I mean, what is it that I'm reporting? he wondered. If I announce that April Connor, a missing person, turned up at my house they're going to say 'thanks for letting us know', then cross her off the list. If I add that she and her companion tried to bite me, then they'll arrest her for assault. And April isn't a stranger. I've known her years. Okay, she looked strange tonight but you don't report friends to the police, do you? So when Raj dialed, it was Ben Ashton's number he called.
***
Only when the red glare of the sun burst above the city's skyline did the three men climb down from the boat on its pole. As Elmo Kigoma's boat wasn't even built to float on water it had just weathered a hell of a storm. Albeit a storm of an entirely different kind. Ben noticed rust-coloured smears on the grass that marked where the gang of thugs had bled.
'You first, Ben.' Elmo indicated the rope ladder.
Ben complied.
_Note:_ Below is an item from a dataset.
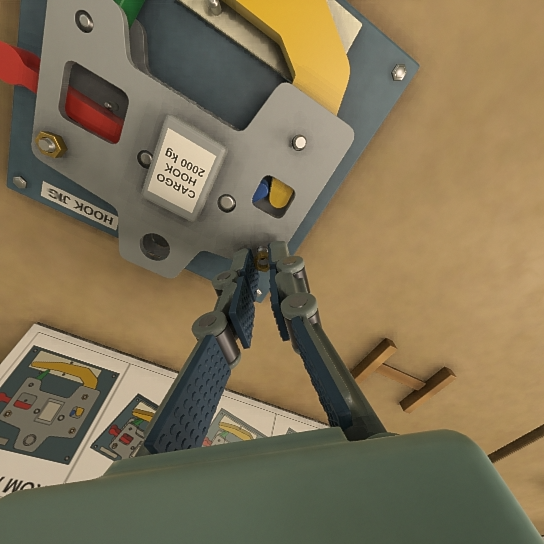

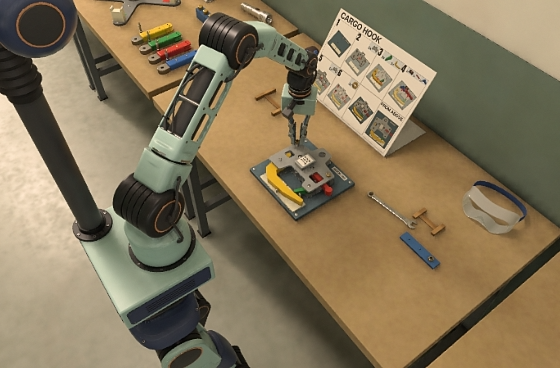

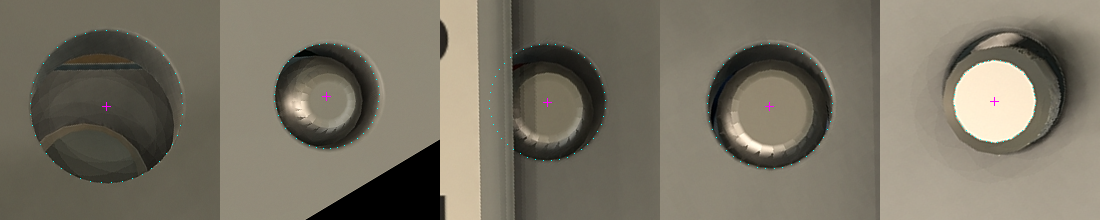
Even so, he shot glances at the riverbank. That's where the creatures had dumped the bodies of the men into the water before joining them in the depths of the Thames. Vampire Sharkz… Those were the things the graffiti artist had seen, and had devoted his life to warning the city about. Vampire Sharkz. A bizarre term - yet uncannily apt. As Ben descended the rungs the Vampire Sharkz phrase echoed in his head. When he reached the ground he examined the blood stains on the grass, what there were of them. Either those creatures were fastidious in their tidying up or it had simply been a brutal hunger that compelled them to lick spilt gore from each blade of grass. The end result was that there was little evidence of a battle taking place. If anything, the debris consisted of watches torn from wrists, along with coins, keys and phones that had fallen from the victims' pockets together with a couple of knives. Ben noted that the blades were bent, so they'd been used during the fight. Clearly to little effect. From what he'd witnessed of the battle, the creatures - these Vampire Sharkz - hadn't suffered any visible injury. The orgiastic feeding on the men's blood had been nothing less than a bloody carnival for them.